II. Supreme Court Reform
The more difficult conversation concerns the Court itself. The current majority has demonstrated a coherent and consistent jurisprudential vision of what the Voting Rights Act should do, which is, approximately, not very much. That vision does not reflect the view of Congress that passed the Act in 1965, or the Congress that reauthorized it unanimously in 2006. It reflects the views of six justices, appointed by presidents who lost the popular vote in three of the past six elections, confirmed by a Senate structured in ways that amplify some voices and diminish others.

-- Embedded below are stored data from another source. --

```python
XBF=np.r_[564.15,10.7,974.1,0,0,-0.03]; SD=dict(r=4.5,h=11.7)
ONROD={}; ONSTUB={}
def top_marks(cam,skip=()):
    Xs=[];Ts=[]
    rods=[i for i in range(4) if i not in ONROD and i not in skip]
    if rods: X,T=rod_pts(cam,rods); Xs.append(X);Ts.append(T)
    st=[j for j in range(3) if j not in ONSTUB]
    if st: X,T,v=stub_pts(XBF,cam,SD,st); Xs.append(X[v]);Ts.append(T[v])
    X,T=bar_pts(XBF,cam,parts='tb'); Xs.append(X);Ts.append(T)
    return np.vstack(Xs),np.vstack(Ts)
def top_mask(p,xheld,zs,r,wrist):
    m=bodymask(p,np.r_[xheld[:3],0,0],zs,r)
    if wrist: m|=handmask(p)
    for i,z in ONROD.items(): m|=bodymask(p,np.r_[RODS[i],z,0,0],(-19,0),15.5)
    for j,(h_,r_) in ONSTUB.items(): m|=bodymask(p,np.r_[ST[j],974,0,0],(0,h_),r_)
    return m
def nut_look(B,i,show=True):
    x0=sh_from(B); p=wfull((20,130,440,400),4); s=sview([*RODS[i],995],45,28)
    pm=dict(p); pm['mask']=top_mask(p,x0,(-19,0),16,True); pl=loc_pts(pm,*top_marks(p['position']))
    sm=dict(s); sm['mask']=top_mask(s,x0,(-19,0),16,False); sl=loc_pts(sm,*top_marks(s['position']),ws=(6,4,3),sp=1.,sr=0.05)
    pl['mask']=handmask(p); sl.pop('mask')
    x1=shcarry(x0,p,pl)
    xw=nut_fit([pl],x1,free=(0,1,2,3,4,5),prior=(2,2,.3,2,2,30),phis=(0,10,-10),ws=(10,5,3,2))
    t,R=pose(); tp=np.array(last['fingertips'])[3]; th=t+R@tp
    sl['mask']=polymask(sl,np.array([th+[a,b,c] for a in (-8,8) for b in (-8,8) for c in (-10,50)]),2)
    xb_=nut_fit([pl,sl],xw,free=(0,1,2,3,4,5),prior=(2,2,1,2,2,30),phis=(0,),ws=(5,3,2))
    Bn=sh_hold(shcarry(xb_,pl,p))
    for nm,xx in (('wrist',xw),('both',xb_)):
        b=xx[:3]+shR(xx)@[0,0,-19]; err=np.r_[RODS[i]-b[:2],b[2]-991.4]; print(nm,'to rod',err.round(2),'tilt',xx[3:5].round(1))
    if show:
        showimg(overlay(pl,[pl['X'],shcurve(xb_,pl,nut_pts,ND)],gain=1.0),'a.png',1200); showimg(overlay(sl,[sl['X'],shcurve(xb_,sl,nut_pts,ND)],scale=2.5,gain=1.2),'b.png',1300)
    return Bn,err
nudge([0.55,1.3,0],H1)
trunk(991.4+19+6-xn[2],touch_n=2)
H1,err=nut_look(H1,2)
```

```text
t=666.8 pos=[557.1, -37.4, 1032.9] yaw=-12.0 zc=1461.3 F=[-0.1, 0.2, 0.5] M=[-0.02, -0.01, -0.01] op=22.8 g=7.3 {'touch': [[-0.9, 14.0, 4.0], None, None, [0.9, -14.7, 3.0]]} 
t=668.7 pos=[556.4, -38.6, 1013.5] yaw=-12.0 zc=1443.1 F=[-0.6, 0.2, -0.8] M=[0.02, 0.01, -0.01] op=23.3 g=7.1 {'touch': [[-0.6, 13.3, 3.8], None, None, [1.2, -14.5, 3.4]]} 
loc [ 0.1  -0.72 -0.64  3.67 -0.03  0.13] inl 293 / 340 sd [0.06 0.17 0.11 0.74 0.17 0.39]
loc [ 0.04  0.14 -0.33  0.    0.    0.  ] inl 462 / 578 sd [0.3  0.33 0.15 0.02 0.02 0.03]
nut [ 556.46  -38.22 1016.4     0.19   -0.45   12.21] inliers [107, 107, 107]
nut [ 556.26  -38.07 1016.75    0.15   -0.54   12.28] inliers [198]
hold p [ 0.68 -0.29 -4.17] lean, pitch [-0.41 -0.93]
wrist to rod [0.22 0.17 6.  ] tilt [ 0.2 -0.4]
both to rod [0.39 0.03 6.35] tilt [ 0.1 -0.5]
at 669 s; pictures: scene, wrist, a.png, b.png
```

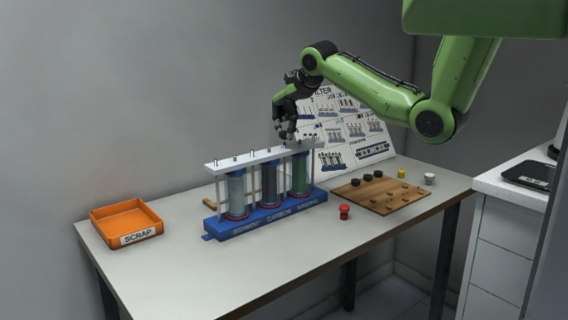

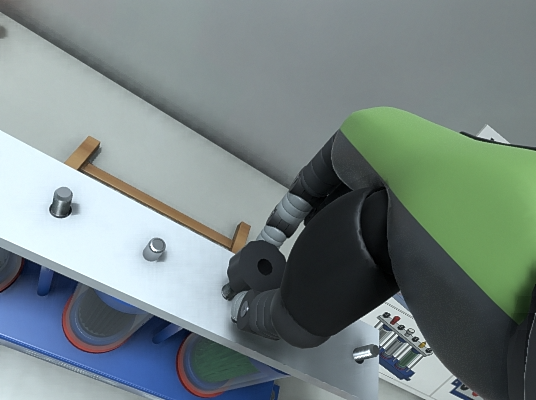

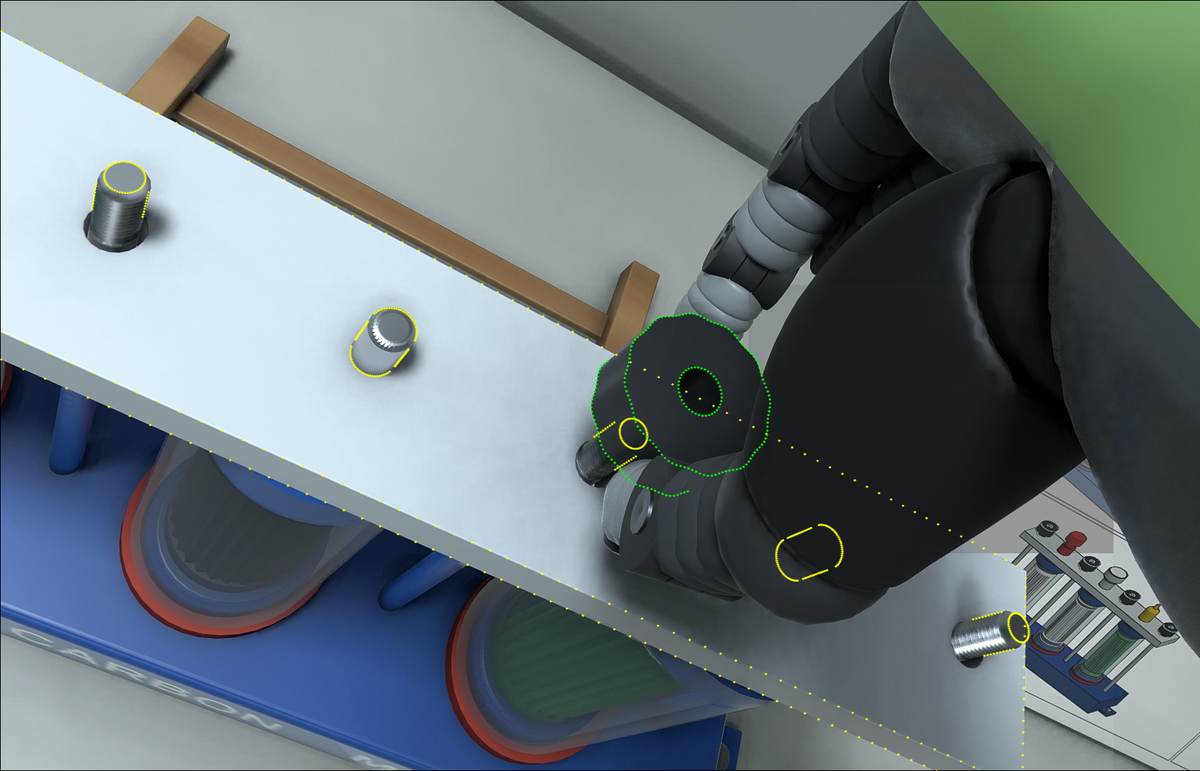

Court reform is controversial precisely because it touches the mythology of judicial independence. But the mythology and the reality have diverged considerably. A Court that can create doctrine out of whole cloth, inventing “equal sovereignty of the states” as a new constitutional principle, is exercising a form of power that is already, in important senses, political. The question is not whether the Court is a political institution, but whether the accountability mechanisms surrounding it are sufficient for its current posture. That is a legitimate debate, and it is past time it was conducted seriously.
A Closing Observation
The Voting Rights Act of 1965 was never a perfect document. It was a compromise between the achievable and the necessary, a federal intervention into state sovereignty that was always legally contested and politically fraught. But it worked. For decades, it worked visibly and measurably, translating formal legal rights into actual political representation for millions of people who had been systematically excluded from the democratic process.
What the Supreme Court has done, slowly, methodically, across four major decisions spanning twenty years, is to return American voting rights law to a state that more closely resembles the pre-1965 condition than the post-1965 promise. Not all at once. Not with any single, dramatic ruling that could serve as a clear focal point for opposition. But incrementally, doctrinally, in the careful language of constitutional interpretation, in ways that are difficult to explain to a general audience and therefore easy to accomplish without generating the kind of political response they deserve.
This is what sophisticated legal violence looks like. It does not come with fire hoses. It comes with a 6–3 majority, a footnote about outdated coverage formulas, and a quiet invitation to Congress to sort it out whenever it gets around to it. Congress, of course, has not sorted it out. The polling stations remain closed. The maps remain drawn. And the Court continues, in the meantime, to take cases.